On ne peut que s'étonner de cette fuite en avant des dirigeants de l'Union africaine, alors que ce continent se débat dans des problèmes politiques et économiques incommensurables. Michèle Alliot-Marie, ministre française de l'Intérieur, et ancienne ministre de la Défense, dans un récent article sur " La nouvelle mission de l'Europe en Afrique", décrivait comme suit la situation en Afrique : " Il est vrai que bon nombre de pays africains souffrent actuellement d'instabilité, d'échecs gouvernementaux, de conflits régionaux, de violentes luttes intestines politiques et d'autres maux connexes, y compris des massacres et une brutalité à grande échelle, des guerres civiles, des mouvements massifs de réfugiés, des bouleversements économiques et des dégâts écologiques ".

Sur le plan économique, la situation en Afrique n'est guère plus brillante : 300 millions de personnes vivent avec moins de 1$ par jour, dont 70% de femmes. L'espérance de vie n'est que de 53 ans, et l'analphabétisme frappe 38% de la population. Le taux de scolarisation dans le secondaire n'est que de 29,3%. Enfin 80% des enfants atteints de sida se trouvent en Afrique.

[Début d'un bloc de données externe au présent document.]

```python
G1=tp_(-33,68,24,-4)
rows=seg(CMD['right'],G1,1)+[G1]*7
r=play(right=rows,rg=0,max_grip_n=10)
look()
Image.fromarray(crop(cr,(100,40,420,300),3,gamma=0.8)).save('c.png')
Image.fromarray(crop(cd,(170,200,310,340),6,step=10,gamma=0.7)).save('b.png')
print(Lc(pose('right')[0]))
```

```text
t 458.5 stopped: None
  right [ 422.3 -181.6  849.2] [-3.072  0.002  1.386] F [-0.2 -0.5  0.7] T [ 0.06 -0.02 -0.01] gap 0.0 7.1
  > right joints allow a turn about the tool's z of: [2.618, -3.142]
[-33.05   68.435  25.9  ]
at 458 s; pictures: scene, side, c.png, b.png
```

Au lieu de s'occuper des problèmes concrets de l'Afrique, et notamment des graves crises qui secouent le Darfour, la Somalie, le Zimbabwe et la Côte d'Ivoire, le sommet a préféré discuter d'un projet complètement utopique, a savoir l'instauration d'un gouvernement africain continental. Il faut savoir que l'instauration d'une union régionale est extrêmement complexe et demande beaucoup de temps. En plus, toutes les unions régionales déjà constituées dans le monde ont donné la priorité au volet économique plutôt qu'au volet politique.

L'Union européenne a mis plus d'un demi-siècle pour se constituer. Au départ, elle était composée seulement de 6 pays, et en compte 27 aujourd'hui. Pour accéder à l'union économique, la construction européenne a été jalonnée d'une multitude d'étapes, et de plusieurs traités (Rome en 1957, Maastricht en 1992, Amsterdam en 1997, Nice en 2001). Elle a été dotée d'institutions permanentes et solides, dont la Commission européenne de Bruxelles, qui a été le véritable maître d'œuvre de l'Union.

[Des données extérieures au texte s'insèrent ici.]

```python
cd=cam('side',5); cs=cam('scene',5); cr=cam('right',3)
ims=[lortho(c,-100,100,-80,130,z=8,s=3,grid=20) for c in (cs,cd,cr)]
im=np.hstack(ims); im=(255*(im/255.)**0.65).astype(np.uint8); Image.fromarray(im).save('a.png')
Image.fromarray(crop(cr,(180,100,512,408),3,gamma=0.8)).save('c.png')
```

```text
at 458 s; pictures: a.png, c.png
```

Malgré tous ses efforts, l'Union européenne n'a pas réussi à constituer une véritable union politique.
Les autres unions régionales : ALENA, ASEAN, MERCOSUR, APEC, ne sont que des zones de libre-échange, chaque pays gardant sa souveraineté politique.

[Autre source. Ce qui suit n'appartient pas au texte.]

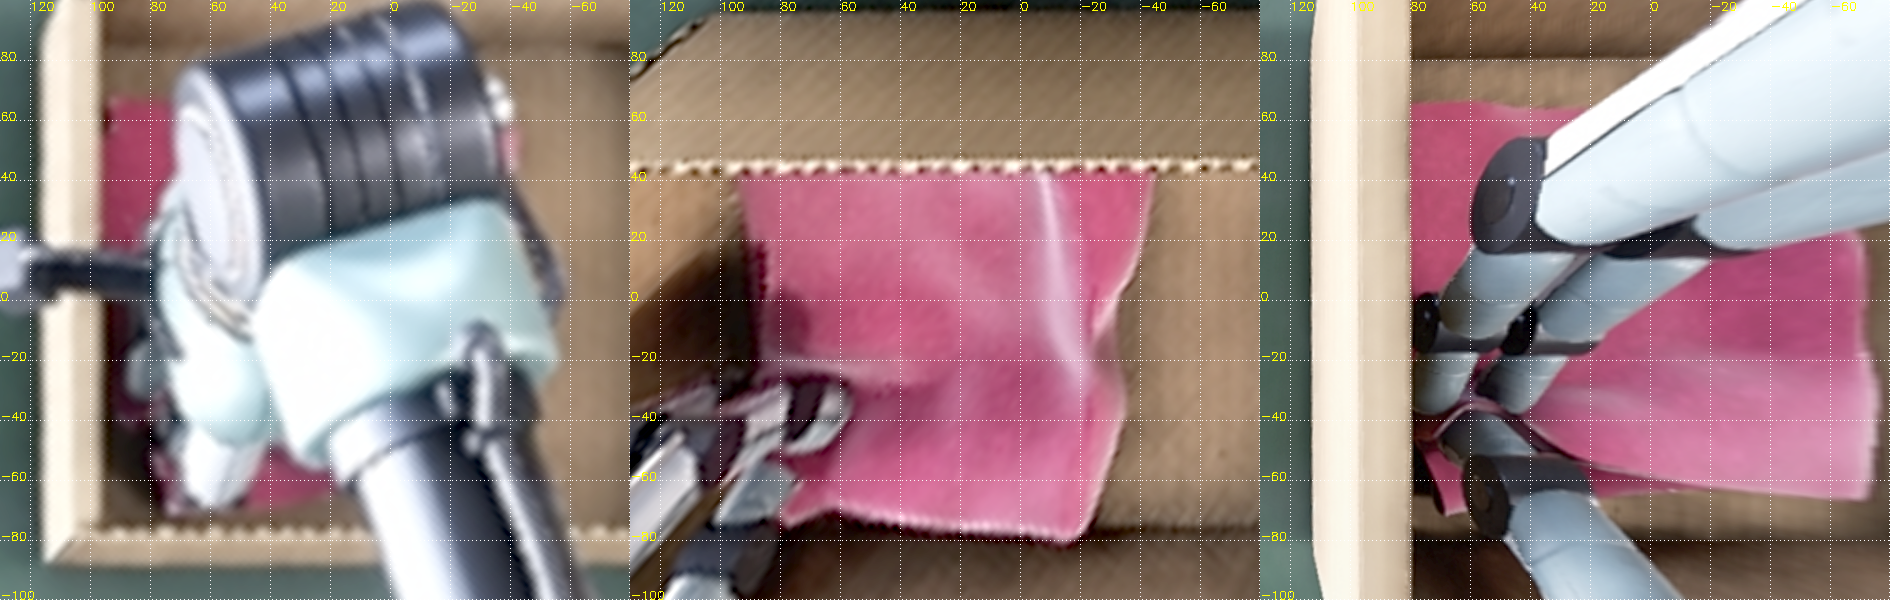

Aussi, pour construire un projet sérieux d'Union en Afrique, il faut tout d'abord s'atteler à la gouvernance politique. Il y a lieu tout d'abord d'assurer une véritable démocratie dans les pays africains, où le gouvernement issu des urnes, représente réellement la volonté populaire. Il faut par la suite consolider les unions régionales existantes : UMA (Maghreb), CEN-SAD (Pays du Sahel), UEMOA (Afrique de l'ouest), CEEAC (Afrique centrale), EAC (Afrique de l'est) COMESA (Afrique australe).

Une fois cela fait, on peut songer alors à une union des Etats africains, qui serait l'émanation des unions régionales africaines. Sans cet effort de longue haleine, tout projet précipité serait voué à l'échec.